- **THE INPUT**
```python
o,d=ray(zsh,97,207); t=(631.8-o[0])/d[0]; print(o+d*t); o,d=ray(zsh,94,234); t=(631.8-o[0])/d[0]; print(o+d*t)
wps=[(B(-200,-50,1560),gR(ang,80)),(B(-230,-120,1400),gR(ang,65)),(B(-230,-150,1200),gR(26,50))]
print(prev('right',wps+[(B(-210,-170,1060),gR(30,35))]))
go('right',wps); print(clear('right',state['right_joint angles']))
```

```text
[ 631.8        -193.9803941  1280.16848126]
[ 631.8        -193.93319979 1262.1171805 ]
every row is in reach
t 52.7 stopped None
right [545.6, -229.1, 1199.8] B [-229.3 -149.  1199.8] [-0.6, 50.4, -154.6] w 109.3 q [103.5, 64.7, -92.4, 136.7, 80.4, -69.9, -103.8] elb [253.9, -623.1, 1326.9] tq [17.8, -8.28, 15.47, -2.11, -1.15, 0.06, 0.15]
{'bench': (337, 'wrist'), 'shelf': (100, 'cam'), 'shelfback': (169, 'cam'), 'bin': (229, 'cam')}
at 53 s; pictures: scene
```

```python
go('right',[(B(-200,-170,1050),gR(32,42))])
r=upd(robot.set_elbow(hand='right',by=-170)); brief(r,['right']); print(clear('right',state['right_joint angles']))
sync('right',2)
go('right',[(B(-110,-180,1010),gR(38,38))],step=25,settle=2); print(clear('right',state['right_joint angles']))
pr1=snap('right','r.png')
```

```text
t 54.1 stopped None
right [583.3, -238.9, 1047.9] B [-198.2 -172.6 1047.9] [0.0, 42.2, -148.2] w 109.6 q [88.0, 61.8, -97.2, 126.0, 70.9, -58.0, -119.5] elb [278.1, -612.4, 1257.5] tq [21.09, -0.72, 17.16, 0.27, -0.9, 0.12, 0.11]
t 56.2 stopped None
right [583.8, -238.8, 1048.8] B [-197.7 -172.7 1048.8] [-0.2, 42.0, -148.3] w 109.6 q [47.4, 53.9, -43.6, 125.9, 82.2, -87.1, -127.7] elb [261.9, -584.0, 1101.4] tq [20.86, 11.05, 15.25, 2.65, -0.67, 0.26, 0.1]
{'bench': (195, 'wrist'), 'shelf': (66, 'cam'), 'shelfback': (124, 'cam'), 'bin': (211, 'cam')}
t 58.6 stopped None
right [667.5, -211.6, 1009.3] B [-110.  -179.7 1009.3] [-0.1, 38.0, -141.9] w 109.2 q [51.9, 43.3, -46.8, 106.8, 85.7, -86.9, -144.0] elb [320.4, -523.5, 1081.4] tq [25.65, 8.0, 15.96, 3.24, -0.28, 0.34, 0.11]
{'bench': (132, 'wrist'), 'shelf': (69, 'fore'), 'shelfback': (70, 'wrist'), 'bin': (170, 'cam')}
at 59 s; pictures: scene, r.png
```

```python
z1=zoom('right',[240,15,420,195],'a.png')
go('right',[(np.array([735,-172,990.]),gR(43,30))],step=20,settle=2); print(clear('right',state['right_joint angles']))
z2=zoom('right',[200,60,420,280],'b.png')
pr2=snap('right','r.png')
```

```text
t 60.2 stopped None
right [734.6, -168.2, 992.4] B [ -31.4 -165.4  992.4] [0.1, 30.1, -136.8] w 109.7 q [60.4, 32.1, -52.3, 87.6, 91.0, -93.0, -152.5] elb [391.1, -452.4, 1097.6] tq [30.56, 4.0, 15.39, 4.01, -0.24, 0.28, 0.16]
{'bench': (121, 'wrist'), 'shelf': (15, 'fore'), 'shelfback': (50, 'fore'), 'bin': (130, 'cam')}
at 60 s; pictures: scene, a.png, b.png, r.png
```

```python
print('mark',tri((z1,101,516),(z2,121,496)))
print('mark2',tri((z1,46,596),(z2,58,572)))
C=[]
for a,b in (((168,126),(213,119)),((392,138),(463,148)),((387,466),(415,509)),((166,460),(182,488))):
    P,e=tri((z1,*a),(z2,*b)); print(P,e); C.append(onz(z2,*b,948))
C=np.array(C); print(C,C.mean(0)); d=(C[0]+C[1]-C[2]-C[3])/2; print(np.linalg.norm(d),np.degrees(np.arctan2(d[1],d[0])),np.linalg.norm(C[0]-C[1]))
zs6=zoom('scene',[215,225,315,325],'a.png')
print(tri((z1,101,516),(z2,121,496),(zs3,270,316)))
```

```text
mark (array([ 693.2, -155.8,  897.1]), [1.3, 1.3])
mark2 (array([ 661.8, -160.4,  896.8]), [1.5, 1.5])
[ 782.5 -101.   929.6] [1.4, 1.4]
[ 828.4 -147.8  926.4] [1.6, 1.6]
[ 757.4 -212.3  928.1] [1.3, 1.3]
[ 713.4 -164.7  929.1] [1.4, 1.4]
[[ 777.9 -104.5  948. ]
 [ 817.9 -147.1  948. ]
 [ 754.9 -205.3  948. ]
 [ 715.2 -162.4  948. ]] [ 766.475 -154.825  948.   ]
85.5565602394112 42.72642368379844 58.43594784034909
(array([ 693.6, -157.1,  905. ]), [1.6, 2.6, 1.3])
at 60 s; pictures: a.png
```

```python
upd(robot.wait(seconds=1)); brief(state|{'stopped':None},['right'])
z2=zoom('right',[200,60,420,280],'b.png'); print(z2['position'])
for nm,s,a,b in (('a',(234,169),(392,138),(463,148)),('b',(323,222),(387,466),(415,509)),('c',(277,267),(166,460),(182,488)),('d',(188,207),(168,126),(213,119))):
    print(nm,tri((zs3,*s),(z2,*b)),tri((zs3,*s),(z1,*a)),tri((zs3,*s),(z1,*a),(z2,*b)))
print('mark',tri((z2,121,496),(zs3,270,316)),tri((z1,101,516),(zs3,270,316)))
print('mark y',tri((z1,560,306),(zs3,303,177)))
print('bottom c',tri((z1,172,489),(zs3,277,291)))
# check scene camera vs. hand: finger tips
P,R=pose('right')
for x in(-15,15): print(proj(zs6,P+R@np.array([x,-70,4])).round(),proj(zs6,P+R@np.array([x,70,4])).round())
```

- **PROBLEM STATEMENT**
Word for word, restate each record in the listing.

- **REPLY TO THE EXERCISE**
```python
o,d=ray(zsh,97,207); t=(631.8-o[0])/d[0]; print(o+d*t); o,d=ray(zsh,94,234); t=(631.8-o[0])/d[0]; print(o+d*t)
wps=[(B(-200,-50,1560),gR(ang,80)),(B(-230,-120,1400),gR(ang,65)),(B(-230,-150,1200),gR(26,50))]
print(prev('right',wps+[(B(-210,-170,1060),gR(30,35))]))
go('right',wps); print(clear('right',state['right_joint angles']))
```

```text
[ 631.8        -193.9803941  1280.16848126]
[ 631.8        -193.93319979 1262.1171805 ]
every row is in reach
t 52.7 stopped None
right [545.6, -229.1, 1199.8] B [-229.3 -149.  1199.8] [-0.6, 50.4, -154.6] w 109.3 q [103.5, 64.7, -92.4, 136.7, 80.4, -69.9, -103.8] elb [253.9, -623.1, 1326.9] tq [17.8, -8.28, 15.47, -2.11, -1.15, 0.06, 0.15]
{'bench': (337, 'wrist'), 'shelf': (100, 'cam'), 'shelfback': (169, 'cam'), 'bin': (229, 'cam')}
at 53 s; pictures: scene
```

```python
go('right',[(B(-200,-170,1050),gR(32,42))])
r=upd(robot.set_elbow(hand='right',by=-170)); brief(r,['right']); print(clear('right',state['right_joint angles']))
sync('right',2)
go('right',[(B(-110,-180,1010),gR(38,38))],step=25,settle=2); print(clear('right',state['right_joint angles']))
pr1=snap('right','r.png')
```

```text
t 54.1 stopped None
right [583.3, -238.9, 1047.9] B [-198.2 -172.6 1047.9] [0.0, 42.2, -148.2] w 109.6 q [88.0, 61.8, -97.2, 126.0, 70.9, -58.0, -119.5] elb [278.1, -612.4, 1257.5] tq [21.09, -0.72, 17.16, 0.27, -0.9, 0.12, 0.11]
t 56.2 stopped None
right [583.8, -238.8, 1048.8] B [-197.7 -172.7 1048.8] [-0.2, 42.0, -148.3] w 109.6 q [47.4, 53.9, -43.6, 125.9, 82.2, -87.1, -127.7] elb [261.9, -584.0, 1101.4] tq [20.86, 11.05, 15.25, 2.65, -0.67, 0.26, 0.1]
{'bench': (195, 'wrist'), 'shelf': (66, 'cam'), 'shelfback': (124, 'cam'), 'bin': (211, 'cam')}
t 58.6 stopped None
right [667.5, -211.6, 1009.3] B [-110.  -179.7 1009.3] [-0.1, 38.0, -141.9] w 109.2 q [51.9, 43.3, -46.8, 106.8, 85.7, -86.9, -144.0] elb [320.4, -523.5, 1081.4] tq [25.65, 8.0, 15.96, 3.24, -0.28, 0.34, 0.11]
{'bench': (132, 'wrist'), 'shelf': (69, 'fore'), 'shelfback': (70, 'wrist'), 'bin': (170, 'cam')}
at 59 s; pictures: scene, r.png
```

```python
z1=zoom('right',[240,15,420,195],'a.png')
go('right',[(np.array([735,-172,990.]),gR(43,30))],step=20,settle=2); print(clear('right',state['right_joint angles']))
z2=zoom('right',[200,60,420,280],'b.png')
pr2=snap('right','r.png')
```

```text
t 60.2 stopped None
right [734.6, -168.2, 992.4] B [ -31.4 -165.4  992.4] [0.1, 30.1, -136.8] w 109.7 q [60.4, 32.1, -52.3, 87.6, 91.0, -93.0, -152.5] elb [391.1, -452.4, 1097.6] tq [30.56, 4.0, 15.39, 4.01, -0.24, 0.28, 0.16]
{'bench': (121, 'wrist'), 'shelf': (15, 'fore'), 'shelfback': (50, 'fore'), 'bin': (130, 'cam')}
at 60 s; pictures: scene, a.png, b.png, r.png
```

```python
print('mark',tri((z1,101,516),(z2,121,496)))
print('mark2',tri((z1,46,596),(z2,58,572)))
C=[]
for a,b in (((168,126),(213,119)),((392,138),(463,148)),((387,466),(415,509)),((166,460),(182,488))):
    P,e=tri((z1,*a),(z2,*b)); print(P,e); C.append(onz(z2,*b,948))
C=np.array(C); print(C,C.mean(0)); d=(C[0]+C[1]-C[2]-C[3])/2; print(np.linalg.norm(d),np.degrees(np.arctan2(d[1],d[0])),np.linalg.norm(C[0]-C[1]))
zs6=zoom('scene',[215,225,315,325],'a.png')
print(tri((z1,101,516),(z2,121,496),(zs3,270,316)))
```

```text
mark (array([ 693.2, -155.8,  897.1]), [1.3, 1.3])
mark2 (array([ 661.8, -160.4,  896.8]), [1.5, 1.5])
[ 782.5 -101.   929.6] [1.4, 1.4]
[ 828.4 -147.8  926.4] [1.6, 1.6]
[ 757.4 -212.3  928.1] [1.3, 1.3]
[ 713.4 -164.7  929.1] [1.4, 1.4]
[[ 777.9 -104.5  948. ]
 [ 817.9 -147.1  948. ]
 [ 754.9 -205.3  948. ]
 [ 715.2 -162.4  948. ]] [ 766.475 -154.825  948.   ]
85.5565602394112 42.72642368379844 58.43594784034909
(array([ 693.6, -157.1,  905. ]), [1.6, 2.6, 1.3])
at 60 s; pictures: a.png
```

```python
upd(robot.wait(seconds=1)); brief(state|{'stopped':None},['right'])
z2=zoom('right',[200,60,420,280],'b.png'); print(z2['position'])
for nm,s,a,b in (('a',(234,169),(392,138),(463,148)),('b',(323,222),(387,466),(415,509)),('c',(277,267),(166,460),(182,488)),('d',(188,207),(168,126),(213,119))):
    print(nm,tri((zs3,*s),(z2,*b)),tri((zs3,*s),(z1,*a)),tri((zs3,*s),(z1,*a),(z2,*b)))
print('mark',tri((z2,121,496),(zs3,270,316)),tri((z1,101,516),(zs3,270,316)))
print('mark y',tri((z1,560,306),(zs3,303,177)))
print('bottom c',tri((z1,172,489),(zs3,277,291)))
# check scene camera vs. hand: finger tips
P,R=pose('right')
for x in(-15,15): print(proj(zs6,P+R@np.array([x,-70,4])).round(),proj(zs6,P+R@np.array([x,70,4])).round())
```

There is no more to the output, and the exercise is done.